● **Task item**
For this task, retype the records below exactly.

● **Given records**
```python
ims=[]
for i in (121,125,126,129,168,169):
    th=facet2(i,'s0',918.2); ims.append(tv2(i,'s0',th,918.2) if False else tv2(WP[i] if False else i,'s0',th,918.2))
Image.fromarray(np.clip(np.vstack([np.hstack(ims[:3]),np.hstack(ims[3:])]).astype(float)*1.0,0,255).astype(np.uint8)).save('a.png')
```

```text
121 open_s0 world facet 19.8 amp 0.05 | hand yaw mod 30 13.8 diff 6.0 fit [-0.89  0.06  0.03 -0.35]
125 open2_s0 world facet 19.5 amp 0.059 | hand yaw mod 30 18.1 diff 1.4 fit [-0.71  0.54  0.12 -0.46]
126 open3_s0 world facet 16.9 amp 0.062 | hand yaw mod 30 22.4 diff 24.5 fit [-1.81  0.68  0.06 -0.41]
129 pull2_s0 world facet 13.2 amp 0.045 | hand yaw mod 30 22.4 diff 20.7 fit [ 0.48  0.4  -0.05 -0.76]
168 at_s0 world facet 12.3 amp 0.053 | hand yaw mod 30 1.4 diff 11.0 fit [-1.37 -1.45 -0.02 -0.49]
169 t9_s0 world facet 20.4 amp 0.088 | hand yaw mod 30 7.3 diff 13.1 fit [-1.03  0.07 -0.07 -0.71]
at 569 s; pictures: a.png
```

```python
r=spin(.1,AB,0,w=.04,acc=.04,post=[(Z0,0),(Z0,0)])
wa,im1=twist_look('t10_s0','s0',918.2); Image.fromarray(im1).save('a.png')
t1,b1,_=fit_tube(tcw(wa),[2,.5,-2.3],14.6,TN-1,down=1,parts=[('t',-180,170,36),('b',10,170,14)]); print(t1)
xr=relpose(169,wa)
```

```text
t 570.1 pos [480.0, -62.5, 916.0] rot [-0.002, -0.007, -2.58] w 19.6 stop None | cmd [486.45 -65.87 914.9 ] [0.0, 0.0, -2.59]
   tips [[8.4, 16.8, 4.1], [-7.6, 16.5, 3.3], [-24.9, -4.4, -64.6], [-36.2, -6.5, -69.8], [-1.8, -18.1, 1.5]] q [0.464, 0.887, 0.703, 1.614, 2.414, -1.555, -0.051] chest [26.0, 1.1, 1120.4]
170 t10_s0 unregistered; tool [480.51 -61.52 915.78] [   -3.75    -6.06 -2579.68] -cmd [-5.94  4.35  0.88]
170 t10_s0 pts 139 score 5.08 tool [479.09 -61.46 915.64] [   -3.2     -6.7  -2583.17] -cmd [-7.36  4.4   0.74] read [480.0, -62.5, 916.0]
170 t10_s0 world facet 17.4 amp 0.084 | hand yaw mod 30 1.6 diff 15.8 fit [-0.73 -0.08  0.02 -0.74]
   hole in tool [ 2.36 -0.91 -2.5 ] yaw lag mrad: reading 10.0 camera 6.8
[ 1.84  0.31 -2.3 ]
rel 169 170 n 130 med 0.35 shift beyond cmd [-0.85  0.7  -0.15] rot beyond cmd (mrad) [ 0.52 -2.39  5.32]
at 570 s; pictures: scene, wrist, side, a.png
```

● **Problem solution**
```python
ims=[]
for i in (121,125,126,129,168,169):
    th=facet2(i,'s0',918.2); ims.append(tv2(i,'s0',th,918.2) if False else tv2(WP[i] if False else i,'s0',th,918.2))
Image.fromarray(np.clip(np.vstack([np.hstack(ims[:3]),np.hstack(ims[3:])]).astype(float)*1.0,0,255).astype(np.uint8)).save('a.png')
```

```text
121 open_s0 world facet 19.8 amp 0.05 | hand yaw mod 30 13.8 diff 6.0 fit [-0.89  0.06  0.03 -0.35]
125 open2_s0 world facet 19.5 amp 0.059 | hand yaw mod 30 18.1 diff 1.4 fit [-0.71  0.54  0.12 -0.46]
126 open3_s0 world facet 16.9 amp 0.062 | hand yaw mod 30 22.4 diff 24.5 fit [-1.81  0.68  0.06 -0.41]
129 pull2_s0 world facet 13.2 amp 0.045 | hand yaw mod 30 22.4 diff 20.7 fit [ 0.48  0.4  -0.05 -0.76]
168 at_s0 world facet 12.3 amp 0.053 | hand yaw mod 30 1.4 diff 11.0 fit [-1.37 -1.45 -0.02 -0.49]
169 t9_s0 world facet 20.4 amp 0.088 | hand yaw mod 30 7.3 diff 13.1 fit [-1.03  0.07 -0.07 -0.71]
at 569 s; pictures: a.png
```

```python
r=spin(.1,AB,0,w=.04,acc=.04,post=[(Z0,0),(Z0,0)])
wa,im1=twist_look('t10_s0','s0',918.2); Image.fromarray(im1).save('a.png')
t1,b1,_=fit_tube(tcw(wa),[2,.5,-2.3],14.6,TN-1,down=1,parts=[('t',-180,170,36),('b',10,170,14)]); print(t1)
xr=relpose(169,wa)
```

```text
t 570.1 pos [480.0, -62.5, 916.0] rot [-0.002, -0.007, -2.58] w 19.6 stop None | cmd [486.45 -65.87 914.9 ] [0.0, 0.0, -2.59]
   tips [[8.4, 16.8, 4.1], [-7.6, 16.5, 3.3], [-24.9, -4.4, -64.6], [-36.2, -6.5, -69.8], [-1.8, -18.1, 1.5]] q [0.464, 0.887, 0.703, 1.614, 2.414, -1.555, -0.051] chest [26.0, 1.1, 1120.4]
170 t10_s0 unregistered; tool [480.51 -61.52 915.78] [   -3.75    -6.06 -2579.68] -cmd [-5.94  4.35  0.88]
170 t10_s0 pts 139 score 5.08 tool [479.09 -61.46 915.64] [   -3.2     -6.7  -2583.17] -cmd [-7.36  4.4   0.74] read [480.0, -62.5, 916.0]
170 t10_s0 world facet 17.4 amp 0.084 | hand yaw mod 30 1.6 diff 15.8 fit [-0.73 -0.08  0.02 -0.74]
   hole in tool [ 2.36 -0.91 -2.5 ] yaw lag mrad: reading 10.0 camera 6.8
[ 1.84  0.31 -2.3 ]
rel 169 170 n 130 med 0.35 shift beyond cmd [-0.85  0.7  -0.15] rot beyond cmd (mrad) [ 0.52 -2.39  5.32]
at 570 s; pictures: scene, wrist, side, a.png
```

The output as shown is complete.